You attribute the subsistence conditions of workers to monetary policy rather than to capitalists. While I agree monetary policy has an effect, it is not the bulk of exploitation. The bulk of exploitation is done directly by capitalists. When you say government is a power system, yes, it's part of a power system. Its purpose is to assist capitalists in consolidating power. Liberal governments live in the context of the power system that created them - one in which the primary contradiction is between labor and capital. You suggest that most workers earning subsistence wages are unskilled and require education. I'd encourage you to meet migrant workers. They are often university educated, but find that manual labor jobs in imperial core countries pay more than advanced jobs in their home countries. Further, consider why so many workers are uneducated. An educated proletariat is dangerous to capital, as Reagan's advisor warned. I'd encourage you to really observe the skill and efficiency of the so-called warm bodies you mention. Not in the US, but in the world where most production happens. The US is a sliver of global capitalism. Very little labor happens here compared to the rest of the world. You need to consider Bangladesh or the Philippines or Congo in your analysis.
Quote from: RL 11 August 18:50
NG when you say, "if they were responsible for their own capital investments and retained ownership of their capital"... they could do that right now, with a worker owned cooperative. Why doesn't it happen more often? I think it relates to JS Mill's second law- that today's wages are paid with a bet on yesterday's capital. A worker is paid a wage to provide a service and they get paid even if the service they provide is towards an enterprise that is risky and doesn't pan out. Workers typically have their tools/capital provided to perform their function- they don't have to bring their own machines and capital to the job. So your posit would only work if workers had to pay a deposit to join the cooperative. Most workers work from paycheck to paycheck so don't reinvest it, "richest man in Babylon" style. That's why allowing the separation of shareholders from workers as a function is important.
I don't mind your comments in that, Marxist thinking is generally flawed but I think you've given it more thought than most, and your arguments don't rely on semantic redefinition. For that I commend you.
Quote from: 11 August 19:02
RL worker-owned cooperatives within a capitalist system remain isolated. The simple reason we don't see more of them is that workers have very limited access to capital. Socialism requires a fundamental restructuring of institutions to optimize for worker ownership, just as capitalism required a restructuring of institutions when it emerged.

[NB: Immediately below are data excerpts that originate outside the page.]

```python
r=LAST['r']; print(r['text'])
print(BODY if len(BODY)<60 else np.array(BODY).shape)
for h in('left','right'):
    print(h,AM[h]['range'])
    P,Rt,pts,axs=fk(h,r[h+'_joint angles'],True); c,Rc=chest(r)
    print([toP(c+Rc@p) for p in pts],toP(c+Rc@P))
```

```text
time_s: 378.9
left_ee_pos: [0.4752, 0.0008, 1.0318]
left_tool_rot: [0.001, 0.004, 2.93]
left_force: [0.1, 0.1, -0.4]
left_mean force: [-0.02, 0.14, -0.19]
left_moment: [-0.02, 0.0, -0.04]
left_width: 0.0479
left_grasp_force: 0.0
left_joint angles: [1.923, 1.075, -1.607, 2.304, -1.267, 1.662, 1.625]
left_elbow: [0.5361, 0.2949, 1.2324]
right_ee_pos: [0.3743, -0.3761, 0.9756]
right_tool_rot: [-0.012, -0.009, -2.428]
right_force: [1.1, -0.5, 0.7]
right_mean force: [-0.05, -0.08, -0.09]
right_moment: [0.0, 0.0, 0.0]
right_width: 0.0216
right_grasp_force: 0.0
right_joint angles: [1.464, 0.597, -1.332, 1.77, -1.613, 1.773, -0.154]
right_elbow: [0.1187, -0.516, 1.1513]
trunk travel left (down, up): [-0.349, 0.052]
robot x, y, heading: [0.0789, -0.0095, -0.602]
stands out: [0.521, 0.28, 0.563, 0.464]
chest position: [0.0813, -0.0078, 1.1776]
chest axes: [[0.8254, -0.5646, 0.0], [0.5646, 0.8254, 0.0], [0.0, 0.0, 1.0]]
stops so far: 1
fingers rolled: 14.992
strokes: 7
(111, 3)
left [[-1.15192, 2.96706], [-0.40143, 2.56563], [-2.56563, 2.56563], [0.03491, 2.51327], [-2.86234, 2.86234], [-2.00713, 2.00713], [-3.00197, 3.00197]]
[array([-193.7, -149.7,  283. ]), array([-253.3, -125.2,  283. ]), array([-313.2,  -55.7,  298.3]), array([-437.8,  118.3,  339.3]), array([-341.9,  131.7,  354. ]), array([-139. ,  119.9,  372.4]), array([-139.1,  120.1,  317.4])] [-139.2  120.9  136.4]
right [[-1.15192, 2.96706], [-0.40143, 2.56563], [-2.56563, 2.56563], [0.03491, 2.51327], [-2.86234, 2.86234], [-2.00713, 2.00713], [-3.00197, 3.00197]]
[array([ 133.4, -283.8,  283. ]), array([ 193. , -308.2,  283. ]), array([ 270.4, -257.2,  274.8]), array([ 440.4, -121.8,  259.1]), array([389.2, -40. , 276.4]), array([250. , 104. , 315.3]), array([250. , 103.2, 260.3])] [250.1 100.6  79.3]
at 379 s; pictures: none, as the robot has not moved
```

Quote from: RL 11 August 19:09
NG When you say, "that workers have very limited access to capital. " What do you say those limits are, and how are they any different from an owner/entrepreneur starting a new business?105 minutes:
BTW did you catch the debate between Gene Epstein and Jacobin's Bhaskar Sunkara re socialism vs capitalism? Gene was a former socialist and suggested that worker cooperatives are actually better placed to poach talent and conduct industrial espionage than the usual stockholder corporation. The reason I believe is that they probably don't succeed is that most workers want the security and blinders of a paycheck without having to take the risks of an owner, and that hierarchy in ownership/executive is a faster decision making process than voting in a worker led cooperative.